Abnormal duties imposed on Indian textiles are severely affecting Indian exports, he said.
Kumar said the government should expedite conclusion of Free Trade Agreements with China, EU, Australia, Canada and other countries to enable India's textile sector to gain market access.
Kumar urged the government to extend three per cent incentive for yarn, five per cent for fabrics and seven per cent for garments and made-ups till FTAs were signed as interim package, as the interest rate in India was between 12 per cent and 14 per cent.
He sought extension of three per cent interest subvention for all textile products for a level playing field.

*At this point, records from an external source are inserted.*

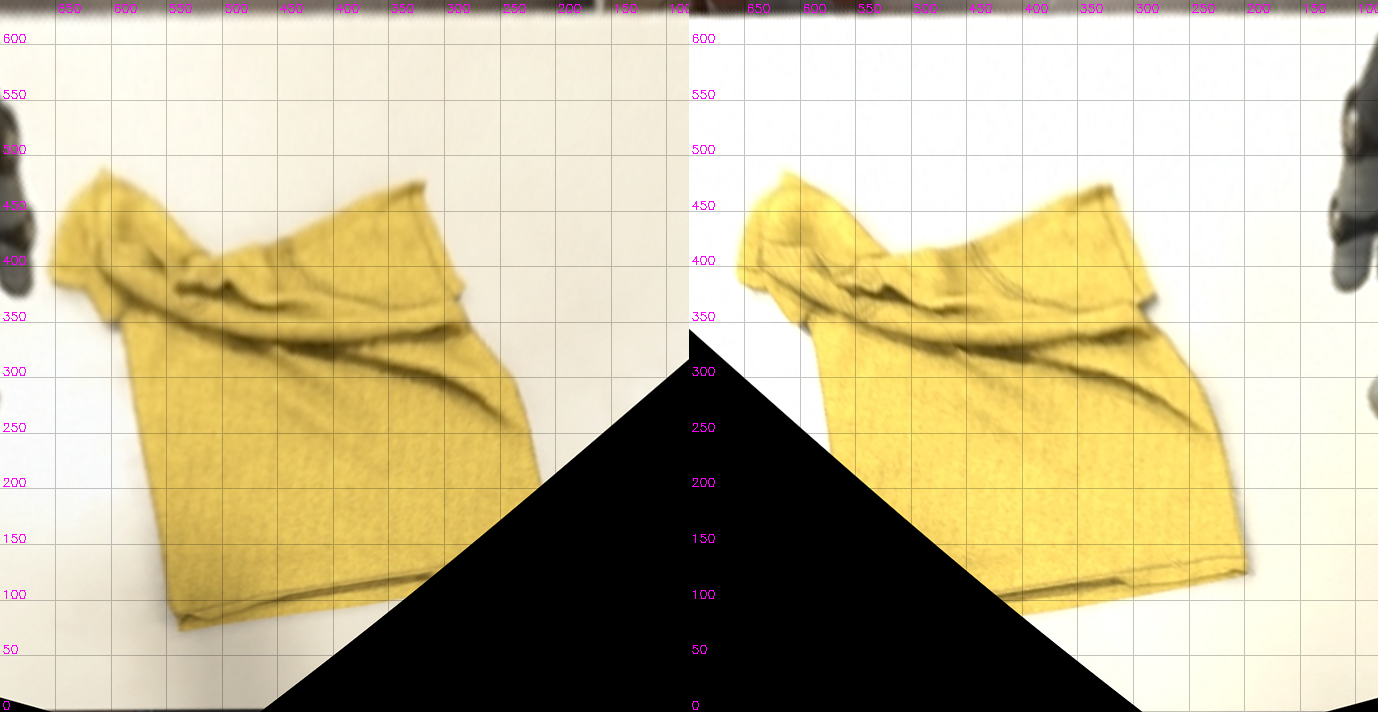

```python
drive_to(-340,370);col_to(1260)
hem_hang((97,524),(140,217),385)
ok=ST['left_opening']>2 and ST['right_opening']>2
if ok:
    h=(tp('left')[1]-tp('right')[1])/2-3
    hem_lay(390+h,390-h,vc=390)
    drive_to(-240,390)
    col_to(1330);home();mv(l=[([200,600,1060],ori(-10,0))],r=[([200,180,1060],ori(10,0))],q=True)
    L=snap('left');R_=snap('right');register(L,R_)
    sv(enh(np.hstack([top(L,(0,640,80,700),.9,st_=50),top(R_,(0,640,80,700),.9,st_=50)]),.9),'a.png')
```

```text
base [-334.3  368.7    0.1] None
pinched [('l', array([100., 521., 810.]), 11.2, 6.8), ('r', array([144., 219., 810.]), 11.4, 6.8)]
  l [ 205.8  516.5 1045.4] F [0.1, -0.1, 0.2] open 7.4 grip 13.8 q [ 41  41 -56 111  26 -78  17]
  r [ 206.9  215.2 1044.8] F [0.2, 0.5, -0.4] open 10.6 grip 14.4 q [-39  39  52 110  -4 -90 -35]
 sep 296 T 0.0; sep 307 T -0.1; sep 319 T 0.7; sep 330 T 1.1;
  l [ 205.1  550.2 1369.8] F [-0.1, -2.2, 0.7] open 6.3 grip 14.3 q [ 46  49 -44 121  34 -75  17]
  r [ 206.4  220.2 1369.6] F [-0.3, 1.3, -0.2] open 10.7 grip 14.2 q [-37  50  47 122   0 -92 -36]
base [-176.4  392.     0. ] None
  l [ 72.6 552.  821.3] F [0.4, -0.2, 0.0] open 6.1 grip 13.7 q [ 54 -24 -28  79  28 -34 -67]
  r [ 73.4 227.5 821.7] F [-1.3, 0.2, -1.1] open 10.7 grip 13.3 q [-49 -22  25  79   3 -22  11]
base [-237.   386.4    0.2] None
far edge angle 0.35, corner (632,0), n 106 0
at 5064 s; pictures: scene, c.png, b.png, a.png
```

The new SIMA chief also requested the government to allocate Rs 6,500 crore which has already been recommended by the Textiles Ministry to clear all pending Technological Upgradation Fund subsidies, including blackout period, committed liabilities and to keep the scheme live till March 31, 2017 and bring it in a new format in the next five year plan.
Kumar called for removal of import duties, anti-dumping duties and reduction of Central Excise duty on man-made fibre from 12.5 per cent to six per cent and asked the government to expedite implementation of GST by covering textiles and clothing products under the lowest slab considering the nature of the industry (predominantly SMEs).
The SIMA chairman also said that another major policy decision required for the smooth functioning of the textile industry was to extend subsidies directly to cotton farmers and de-link Cotton Corporation of India from cotton trade. (SH)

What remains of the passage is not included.